Environmental Court’s decision on Sheffield wind project stormwater construction permit opens the floodgates for stormwater pollution
“This Lowers the Bar for All Permits”
Energy, community, and environmental activists reacted today to the Vermont Environmental Court’s decision on the appeal of Sheffield Wind’s construction stormwater permit, which was released Aug. 26. In a decision that has wide reaching implications, Justice Meredith Wright ruled that First Wind does not need to monitor baseline water quality prior to construction at their ridgeline location, and can use Best Management Practices for low risk environments to ensure that the Sheffield project will comply with Vermont’s Water Quality Standards.
Paul Brouha, a Sutton resident with an extensive background in water quality science, summarized the reaction when he said that the decision “deals a blow to Vermont’s efforts to clean up stormwater and protect water quality.”
Those monitoring impacts from stormwater runoff on water quality and species around the state have been awaiting the decision on the appeal, which has been pending for seven months. Anti-degradation implementation issues have been raised in diverse situations ranging from high-elevation utility-scale wind turbines to Vermont Yankee’s discharge permit to the permitting of ski area developments. If the decision stands it could play a role in all future stormwater construction permits in Vermont.
The decision quotes the EPA’s 2006 guidance on stormwater regulations regarding effluent limits as the best that can be accomplished – yet in 2009, the EPA proposed implementing the specific protective measures that this decision says it is impossible to do. Stormwater protections are critical at construction sites in particular because they can discharge 2000 times more sediment than forested areas. These discharges increase turbidity, sweep toxic fluids into waterways, and have long-term impacts on streamflow, water temperature, and other factors critical to sensitive streams.

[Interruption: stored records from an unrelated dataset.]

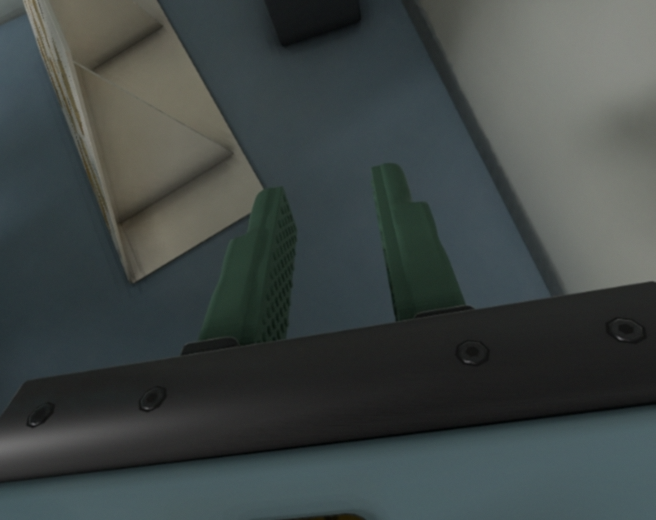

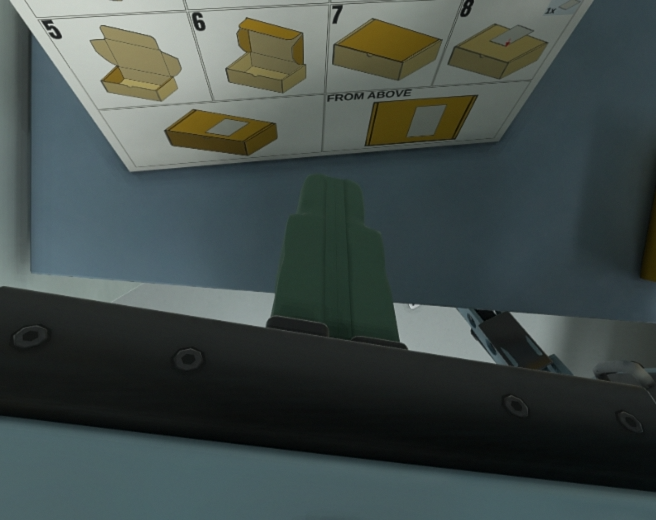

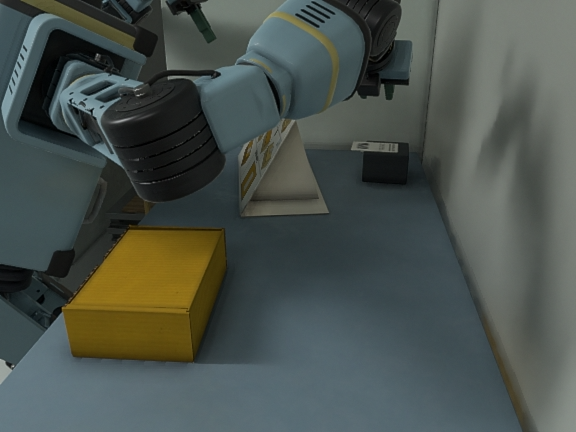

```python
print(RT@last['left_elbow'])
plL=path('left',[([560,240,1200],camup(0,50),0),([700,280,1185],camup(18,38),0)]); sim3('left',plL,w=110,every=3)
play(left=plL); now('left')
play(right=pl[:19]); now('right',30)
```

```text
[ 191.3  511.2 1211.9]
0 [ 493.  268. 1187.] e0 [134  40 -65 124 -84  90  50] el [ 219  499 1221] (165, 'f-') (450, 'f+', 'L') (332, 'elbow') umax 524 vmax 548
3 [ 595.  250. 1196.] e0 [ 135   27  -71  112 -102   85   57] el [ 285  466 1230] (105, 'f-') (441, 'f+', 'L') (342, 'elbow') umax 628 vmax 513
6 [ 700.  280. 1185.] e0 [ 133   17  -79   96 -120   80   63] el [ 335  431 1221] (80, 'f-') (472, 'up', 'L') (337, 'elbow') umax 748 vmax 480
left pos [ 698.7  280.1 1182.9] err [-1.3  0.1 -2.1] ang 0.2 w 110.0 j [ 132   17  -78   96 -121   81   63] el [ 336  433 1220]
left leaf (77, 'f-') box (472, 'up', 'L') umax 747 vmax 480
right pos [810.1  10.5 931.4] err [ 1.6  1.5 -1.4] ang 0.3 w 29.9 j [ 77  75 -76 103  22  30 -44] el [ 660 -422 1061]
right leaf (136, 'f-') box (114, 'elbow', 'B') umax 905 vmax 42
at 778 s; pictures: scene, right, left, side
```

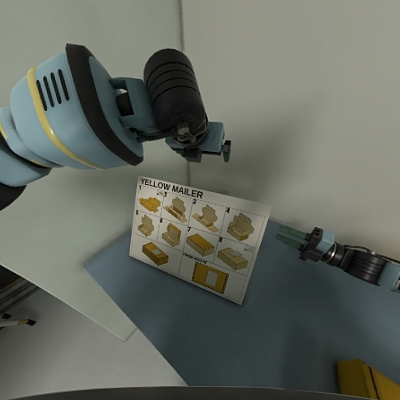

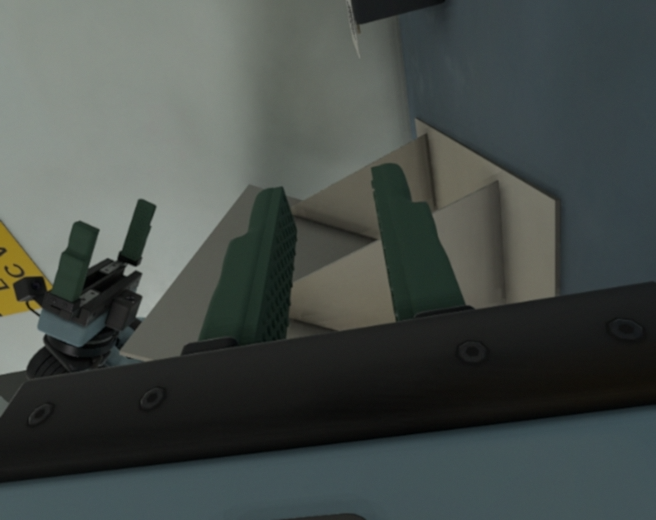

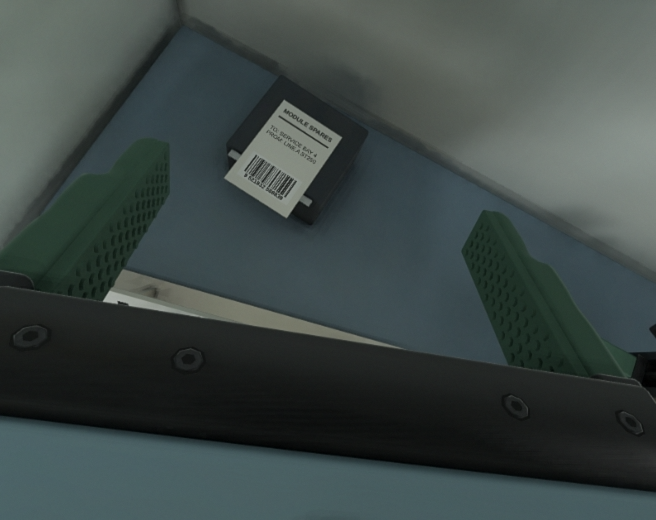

Brouha, a former Executive Director of American Fisheries as well one of the appellants in the case, expressed concern for the potential impact the decision has on Vermont’s fish: “Native brook trout in Vermont increasingly exist as isolated remnant populations in high elevation areas. They are losing viability and blinking into extinction in the face of large development projects that degrade water quality in our mountains. The federal law clearly requires the state to protect that water quality – Justice Wright’s decision shows a fundamental lack of understanding about erosion prevention and sediment control, ” he concluded.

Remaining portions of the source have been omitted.